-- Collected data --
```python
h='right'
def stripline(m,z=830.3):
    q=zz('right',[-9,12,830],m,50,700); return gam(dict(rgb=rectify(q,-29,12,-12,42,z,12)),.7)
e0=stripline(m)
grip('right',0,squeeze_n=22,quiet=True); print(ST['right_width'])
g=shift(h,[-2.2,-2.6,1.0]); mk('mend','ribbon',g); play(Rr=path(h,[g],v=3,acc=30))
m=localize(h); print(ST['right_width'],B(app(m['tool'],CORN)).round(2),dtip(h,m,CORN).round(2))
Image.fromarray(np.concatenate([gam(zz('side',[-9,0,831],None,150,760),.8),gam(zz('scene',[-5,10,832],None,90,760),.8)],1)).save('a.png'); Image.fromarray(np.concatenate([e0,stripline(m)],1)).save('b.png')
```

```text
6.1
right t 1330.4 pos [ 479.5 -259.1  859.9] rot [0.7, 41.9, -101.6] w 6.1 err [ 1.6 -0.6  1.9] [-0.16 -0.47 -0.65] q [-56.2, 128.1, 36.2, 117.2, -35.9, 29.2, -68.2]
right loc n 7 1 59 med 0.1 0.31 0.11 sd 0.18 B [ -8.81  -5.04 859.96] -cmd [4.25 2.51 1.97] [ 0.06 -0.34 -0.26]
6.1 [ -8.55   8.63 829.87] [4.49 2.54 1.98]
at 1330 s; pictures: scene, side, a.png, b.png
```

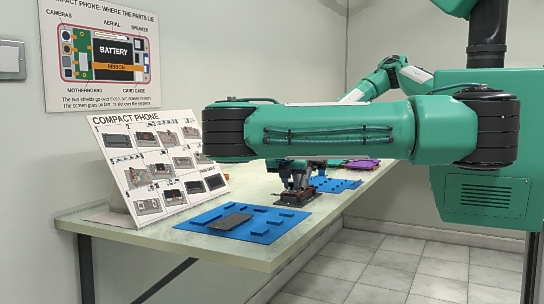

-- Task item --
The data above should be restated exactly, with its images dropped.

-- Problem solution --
```python
h='right'
def stripline(m,z=830.3):
    q=zz('right',[-9,12,830],m,50,700); return gam(dict(rgb=rectify(q,-29,12,-12,42,z,12)),.7)
e0=stripline(m)
grip('right',0,squeeze_n=22,quiet=True); print(ST['right_width'])
g=shift(h,[-2.2,-2.6,1.0]); mk('mend','ribbon',g); play(Rr=path(h,[g],v=3,acc=30))
m=localize(h); print(ST['right_width'],B(app(m['tool'],CORN)).round(2),dtip(h,m,CORN).round(2))
Image.fromarray(np.concatenate([gam(zz('side',[-9,0,831],None,150,760),.8),gam(zz('scene',[-5,10,832],None,90,760),.8)],1)).save('a.png'); Image.fromarray(np.concatenate([e0,stripline(m)],1)).save('b.png')
```

```text
6.1
right t 1330.4 pos [ 479.5 -259.1  859.9] rot [0.7, 41.9, -101.6] w 6.1 err [ 1.6 -0.6  1.9] [-0.16 -0.47 -0.65] q [-56.2, 128.1, 36.2, 117.2, -35.9, 29.2, -68.2]
right loc n 7 1 59 med 0.1 0.31 0.11 sd 0.18 B [ -8.81  -5.04 859.96] -cmd [4.25 2.51 1.97] [ 0.06 -0.34 -0.26]
6.1 [ -8.55   8.63 829.87] [4.49 2.54 1.98]
at 1330 s; pictures: scene, side, a.png, b.png
```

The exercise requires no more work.